There is nothing musty or archival about the music. It is a thoroughly contemporary listening experience, startingly so at times, partly because the fullest extent of its impact has been felt relatively recently and partly because of its intrinsic liveliness. But perhaps an account of Mingus’ development during the five years prior to this pivotal recording will  help place it in historical perspective. The originality of his musical thought was becoming evident as early as the mid-fifties, when the Savoy album he shared with a now-obscure pianist named Wally Cirillo stirred up some controversy as an early example of so-called “atonal” jazz. Mingus disagreed with such terminology, and in the album’s liner notes, he explained why. “My intention was to keep the composition (or compositions really) as tonal as possible,” he wrote. “The several lines make it complicated enough for this initial presentation. Since I don’t believe that such music can be classified as ‘atonal’ or ‘weird music’ (as atonal is often classified), I would identify it as ‘a little beyond the elementary.’ If and when these present constructions are accepted, I will venture to delve a little more into the so-called dissonance of free form improvisation – which one may then label atonal. However, I wish to think of it as the way I feel, or rather, the way we feel – not weird, different or atonal – just music I hear and would like an audience to hear.”

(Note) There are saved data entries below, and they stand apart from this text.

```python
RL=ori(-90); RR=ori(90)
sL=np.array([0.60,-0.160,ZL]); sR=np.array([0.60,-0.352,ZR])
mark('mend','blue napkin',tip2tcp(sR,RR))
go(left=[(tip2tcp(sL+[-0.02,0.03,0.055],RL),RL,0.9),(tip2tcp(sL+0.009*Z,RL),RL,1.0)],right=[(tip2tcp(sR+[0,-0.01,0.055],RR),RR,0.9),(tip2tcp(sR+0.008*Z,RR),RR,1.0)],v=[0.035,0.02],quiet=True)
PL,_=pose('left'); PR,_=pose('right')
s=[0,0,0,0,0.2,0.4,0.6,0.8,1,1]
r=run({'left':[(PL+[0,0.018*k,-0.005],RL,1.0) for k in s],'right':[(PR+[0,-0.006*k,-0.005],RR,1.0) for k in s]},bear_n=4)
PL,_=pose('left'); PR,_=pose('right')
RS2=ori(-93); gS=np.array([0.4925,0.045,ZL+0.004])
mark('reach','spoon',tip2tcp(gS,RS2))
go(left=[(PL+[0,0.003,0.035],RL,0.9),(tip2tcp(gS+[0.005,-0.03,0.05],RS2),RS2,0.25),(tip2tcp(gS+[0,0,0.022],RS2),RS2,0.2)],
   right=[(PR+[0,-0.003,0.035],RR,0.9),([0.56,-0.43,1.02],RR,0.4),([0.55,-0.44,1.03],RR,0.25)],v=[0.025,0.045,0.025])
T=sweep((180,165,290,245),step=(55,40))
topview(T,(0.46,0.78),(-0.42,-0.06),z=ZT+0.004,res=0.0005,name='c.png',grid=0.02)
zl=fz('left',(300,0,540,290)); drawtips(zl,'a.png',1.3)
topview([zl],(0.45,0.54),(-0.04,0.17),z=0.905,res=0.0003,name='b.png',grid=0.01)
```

Mingus’ promise to investigate free form improvisation is striking in retrospect, although he has said that he was playing such music in Los Angeles as early as 1946. His insistence that the music proceeded from his feeling and those of his musicians is perhaps even more noteworthy. During the next few years, the cool, contrapuntal music on the Savoy “Jazz Composers Workshop” album, with its astonishing interval jumps and multi-thematic lyricism, was expanded into a no less sophisticated but more overtly emotional approach on albums such as “Pithecanthropus Erectus” and “The Clown” on Atlantic. “Tijuana Moods” on RCA, “East Coasting” on Bethlehem, and Mingus Ah Um” and “Mingus Dynasty” on Columbia. On these recordings Mingus emphasized a frankly Ellingtonian approach to reed and brass voicings and a fascination with his earliest remembrances of sanctified church music and its secular alter ego, the blues. Although his transmutation of black folk music into modern jazz must have been inspired, at least in part, by similar alchemies in Ellington works such as Black, Brown and Beige. Mingus brought a profoundly original understanding of folk process to his Jazz Workshop performance of this period. He preferred working orally to writing melody lines or even chord progressions on paper, and together with his drummer, Dannie Richmond, he developed an

unprecedented rhythmic mobility. To judge from the sound of the music, he was seeking to duplicate within his groups the freely responsive relationship between black preacher and congregation or blues singer and audience, a relationship which allows for abrupt changes of tempo and meter, stop-time, dramatic pauses, and other devices, according to the shared feelings of the participants and the sensitivity of the preacher/singer/group leader as a channeler of collective energies.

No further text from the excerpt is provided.